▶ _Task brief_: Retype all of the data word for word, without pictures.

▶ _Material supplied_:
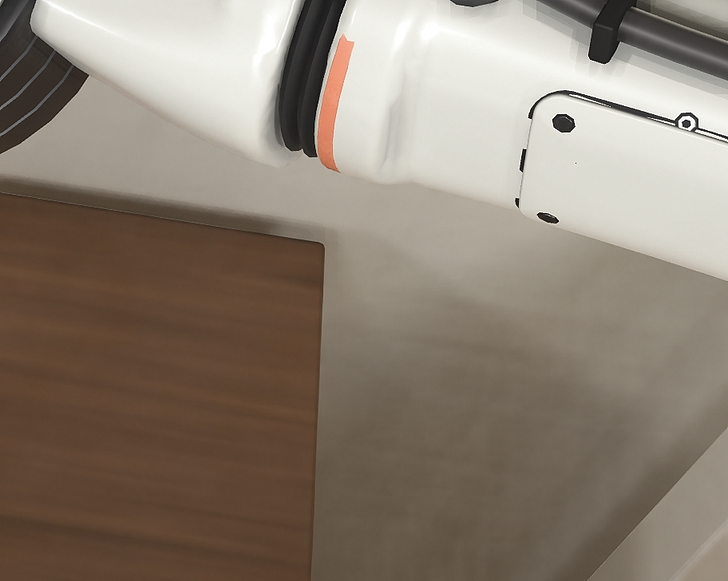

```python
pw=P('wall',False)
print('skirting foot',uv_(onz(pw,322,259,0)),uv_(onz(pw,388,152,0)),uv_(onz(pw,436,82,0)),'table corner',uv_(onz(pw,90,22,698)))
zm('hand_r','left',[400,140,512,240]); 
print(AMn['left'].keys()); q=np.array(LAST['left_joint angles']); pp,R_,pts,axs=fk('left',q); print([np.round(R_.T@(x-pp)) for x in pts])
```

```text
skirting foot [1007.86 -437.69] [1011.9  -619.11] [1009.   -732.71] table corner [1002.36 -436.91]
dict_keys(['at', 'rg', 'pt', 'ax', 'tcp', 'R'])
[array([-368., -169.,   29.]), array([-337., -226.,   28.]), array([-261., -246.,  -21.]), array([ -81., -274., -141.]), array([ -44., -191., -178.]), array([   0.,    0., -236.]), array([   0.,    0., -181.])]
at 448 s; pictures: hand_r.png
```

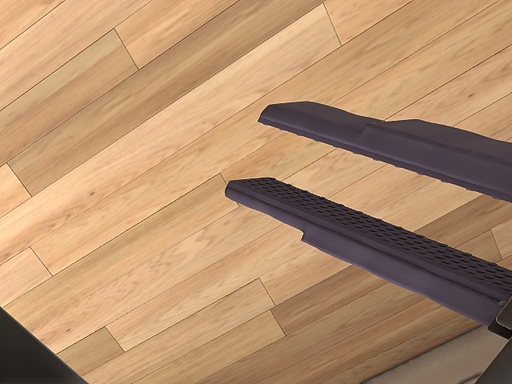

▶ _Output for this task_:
```python
pw=P('wall',False)
print('skirting foot',uv_(onz(pw,322,259,0)),uv_(onz(pw,388,152,0)),uv_(onz(pw,436,82,0)),'table corner',uv_(onz(pw,90,22,698)))
zm('hand_r','left',[400,140,512,240]); 
print(AMn['left'].keys()); q=np.array(LAST['left_joint angles']); pp,R_,pts,axs=fk('left',q); print([np.round(R_.T@(x-pp)) for x in pts])
```

```text
skirting foot [1007.86 -437.69] [1011.9  -619.11] [1009.   -732.71] table corner [1002.36 -436.91]
dict_keys(['at', 'rg', 'pt', 'ax', 'tcp', 'R'])
[array([-368., -169.,   29.]), array([-337., -226.,   28.]), array([-261., -246.,  -21.]), array([ -81., -274., -141.]), array([ -44., -191., -178.]), array([   0.,    0., -236.]), array([   0.,    0., -181.])]
at 448 s; pictures: hand_r.png
```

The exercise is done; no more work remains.